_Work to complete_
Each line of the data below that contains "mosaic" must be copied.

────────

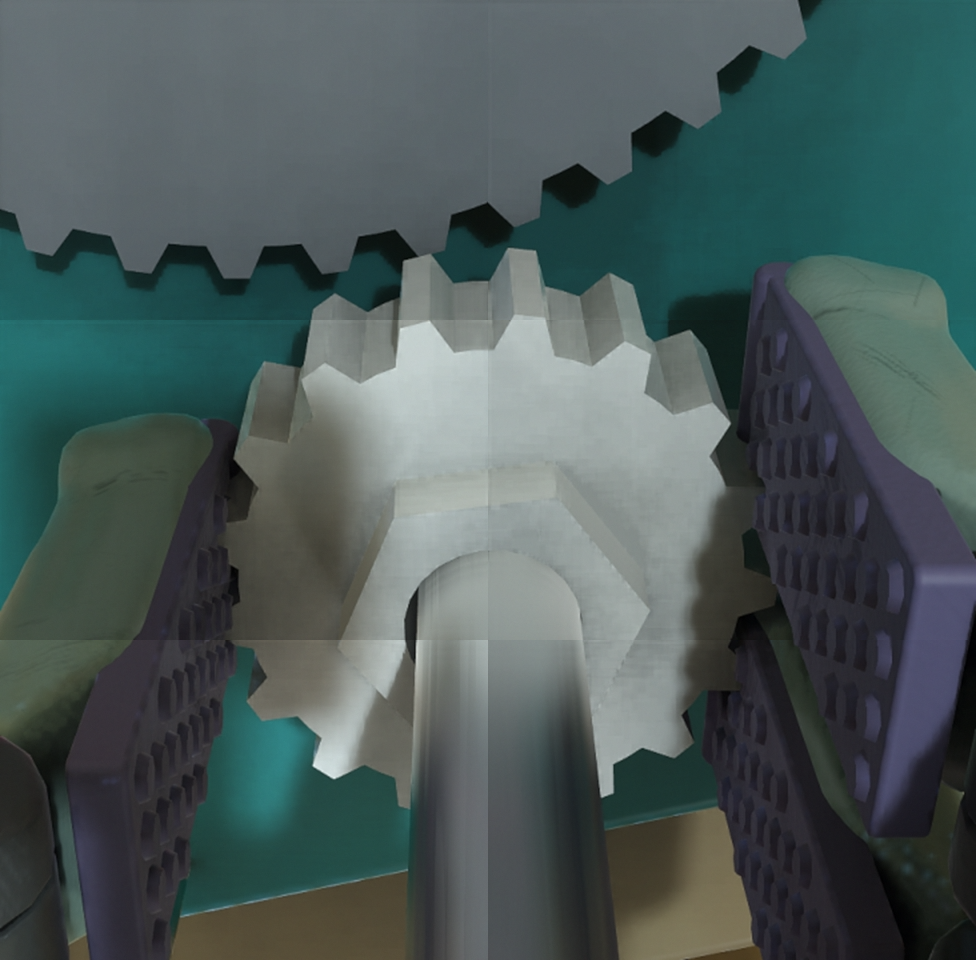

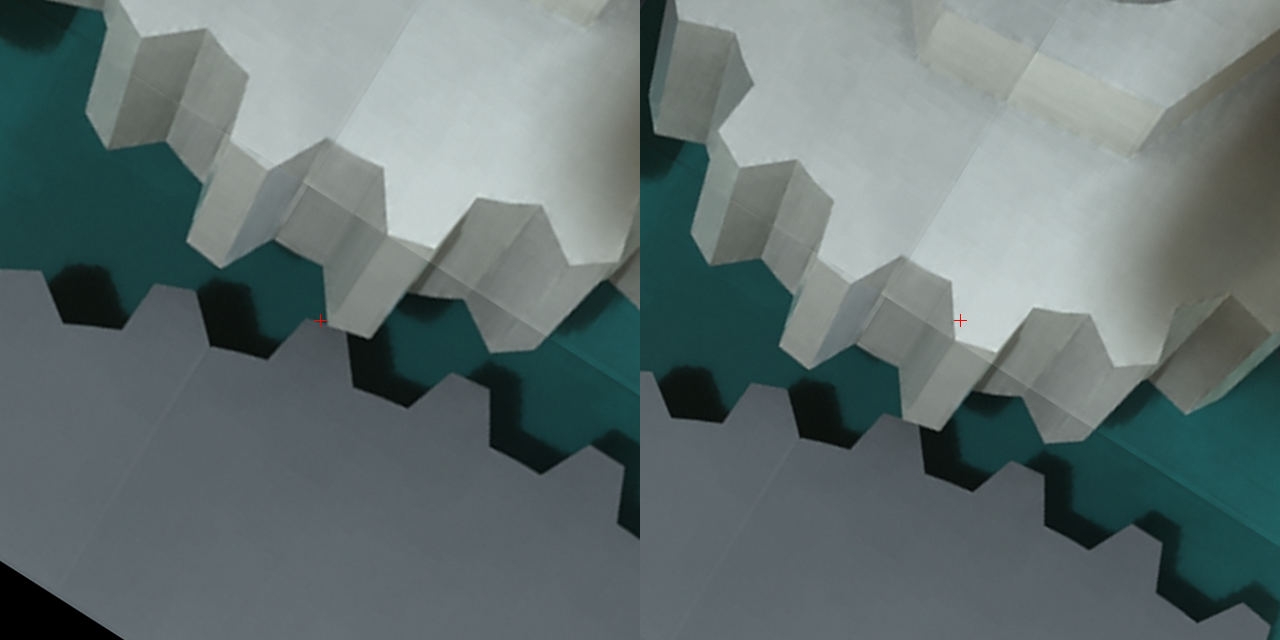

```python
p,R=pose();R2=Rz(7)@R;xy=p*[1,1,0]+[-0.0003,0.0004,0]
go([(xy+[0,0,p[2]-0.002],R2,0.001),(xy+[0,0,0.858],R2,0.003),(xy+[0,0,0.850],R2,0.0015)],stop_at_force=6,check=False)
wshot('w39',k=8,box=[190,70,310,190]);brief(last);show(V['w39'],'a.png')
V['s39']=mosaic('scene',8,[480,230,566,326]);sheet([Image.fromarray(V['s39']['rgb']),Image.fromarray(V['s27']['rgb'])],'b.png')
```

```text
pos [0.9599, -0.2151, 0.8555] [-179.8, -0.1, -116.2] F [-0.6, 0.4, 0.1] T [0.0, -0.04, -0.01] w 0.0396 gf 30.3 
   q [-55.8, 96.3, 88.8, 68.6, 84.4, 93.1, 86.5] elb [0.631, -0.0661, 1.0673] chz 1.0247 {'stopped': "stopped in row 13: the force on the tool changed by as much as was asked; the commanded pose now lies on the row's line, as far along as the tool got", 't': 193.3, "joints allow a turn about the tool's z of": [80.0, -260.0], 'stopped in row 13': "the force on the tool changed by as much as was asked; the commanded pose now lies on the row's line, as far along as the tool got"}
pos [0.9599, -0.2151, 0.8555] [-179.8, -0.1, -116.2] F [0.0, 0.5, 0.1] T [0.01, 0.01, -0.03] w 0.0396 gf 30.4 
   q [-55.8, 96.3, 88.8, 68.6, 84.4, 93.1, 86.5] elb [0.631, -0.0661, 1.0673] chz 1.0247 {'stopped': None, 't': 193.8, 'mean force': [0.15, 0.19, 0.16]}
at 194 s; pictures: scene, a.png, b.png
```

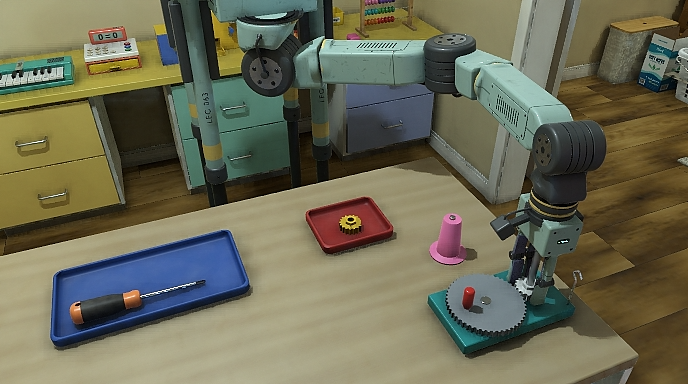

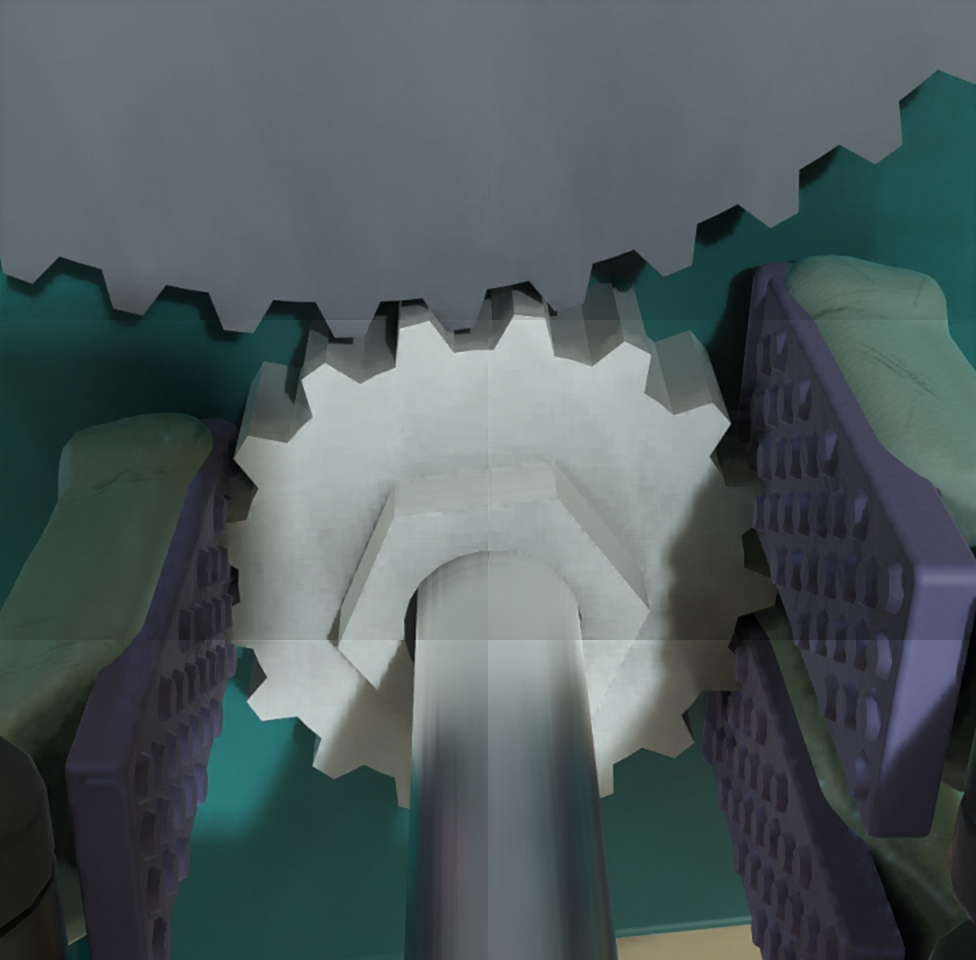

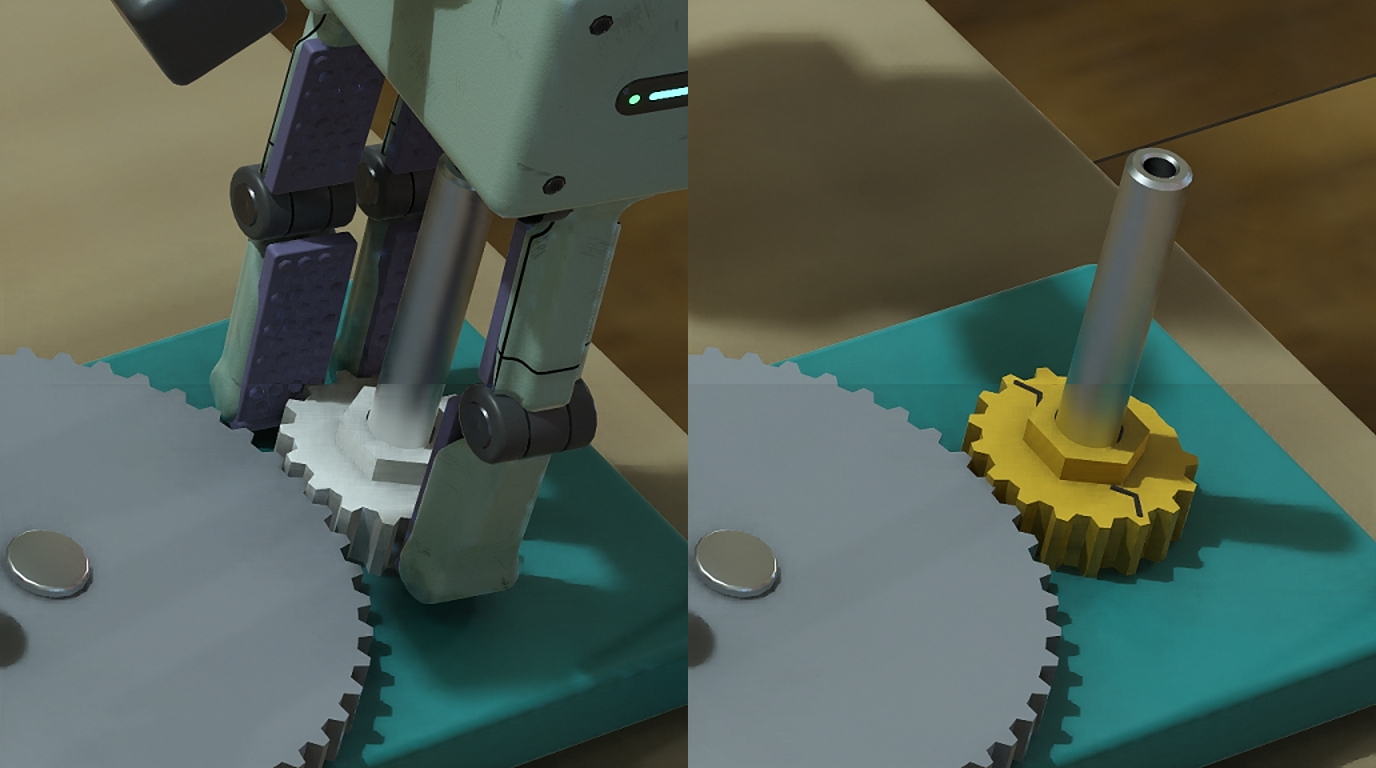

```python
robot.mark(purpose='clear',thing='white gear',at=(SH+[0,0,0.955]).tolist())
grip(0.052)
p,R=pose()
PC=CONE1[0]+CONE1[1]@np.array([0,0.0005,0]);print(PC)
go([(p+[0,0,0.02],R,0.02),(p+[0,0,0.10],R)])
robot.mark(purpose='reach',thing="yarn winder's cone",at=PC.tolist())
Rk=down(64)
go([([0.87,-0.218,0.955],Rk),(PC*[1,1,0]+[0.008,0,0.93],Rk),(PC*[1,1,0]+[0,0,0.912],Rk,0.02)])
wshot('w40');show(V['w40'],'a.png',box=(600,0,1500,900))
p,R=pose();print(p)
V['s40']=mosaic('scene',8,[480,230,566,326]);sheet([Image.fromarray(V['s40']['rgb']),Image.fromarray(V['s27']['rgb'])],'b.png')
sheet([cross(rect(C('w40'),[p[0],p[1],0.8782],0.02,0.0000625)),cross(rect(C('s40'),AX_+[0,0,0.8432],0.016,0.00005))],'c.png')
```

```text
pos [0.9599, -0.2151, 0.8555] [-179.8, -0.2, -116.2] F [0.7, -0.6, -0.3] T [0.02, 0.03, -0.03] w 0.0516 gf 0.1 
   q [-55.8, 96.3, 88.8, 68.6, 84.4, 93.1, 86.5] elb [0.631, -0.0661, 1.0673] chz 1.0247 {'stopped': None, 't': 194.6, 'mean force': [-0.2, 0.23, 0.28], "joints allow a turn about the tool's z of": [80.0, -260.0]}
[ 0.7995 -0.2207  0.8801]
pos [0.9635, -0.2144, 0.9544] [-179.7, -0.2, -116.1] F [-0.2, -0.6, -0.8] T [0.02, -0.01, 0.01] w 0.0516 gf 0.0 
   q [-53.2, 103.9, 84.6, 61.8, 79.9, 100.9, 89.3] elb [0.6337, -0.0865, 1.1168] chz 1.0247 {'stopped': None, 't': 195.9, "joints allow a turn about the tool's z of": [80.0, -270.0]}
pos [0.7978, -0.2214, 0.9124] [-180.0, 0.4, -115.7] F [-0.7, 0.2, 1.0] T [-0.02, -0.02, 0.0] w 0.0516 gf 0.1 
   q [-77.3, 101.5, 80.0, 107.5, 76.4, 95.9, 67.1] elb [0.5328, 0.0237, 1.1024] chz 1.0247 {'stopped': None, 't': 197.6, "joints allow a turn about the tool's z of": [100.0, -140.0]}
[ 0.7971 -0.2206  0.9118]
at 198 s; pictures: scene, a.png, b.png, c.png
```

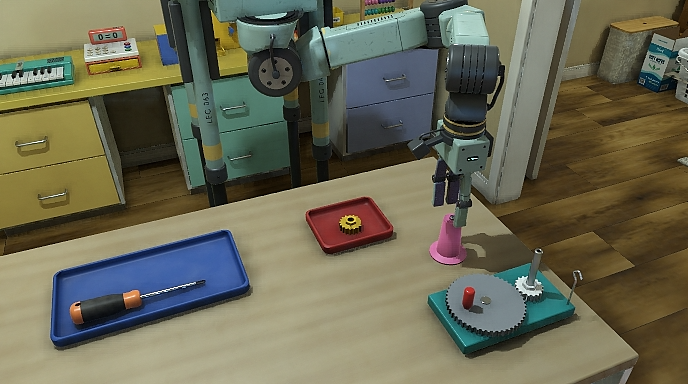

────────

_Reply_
V['s39']=mosaic('scene',8,[480,230,566,326]);sheet([Image.fromarray(V['s39']['rgb']),Image.fromarray(V['s27']['rgb'])],'b.png')
V['s40']=mosaic('scene',8,[480,230,566,326]);sheet([Image.fromarray(V['s40']['rgb']),Image.fromarray(V['s27']['rgb'])],'b.png')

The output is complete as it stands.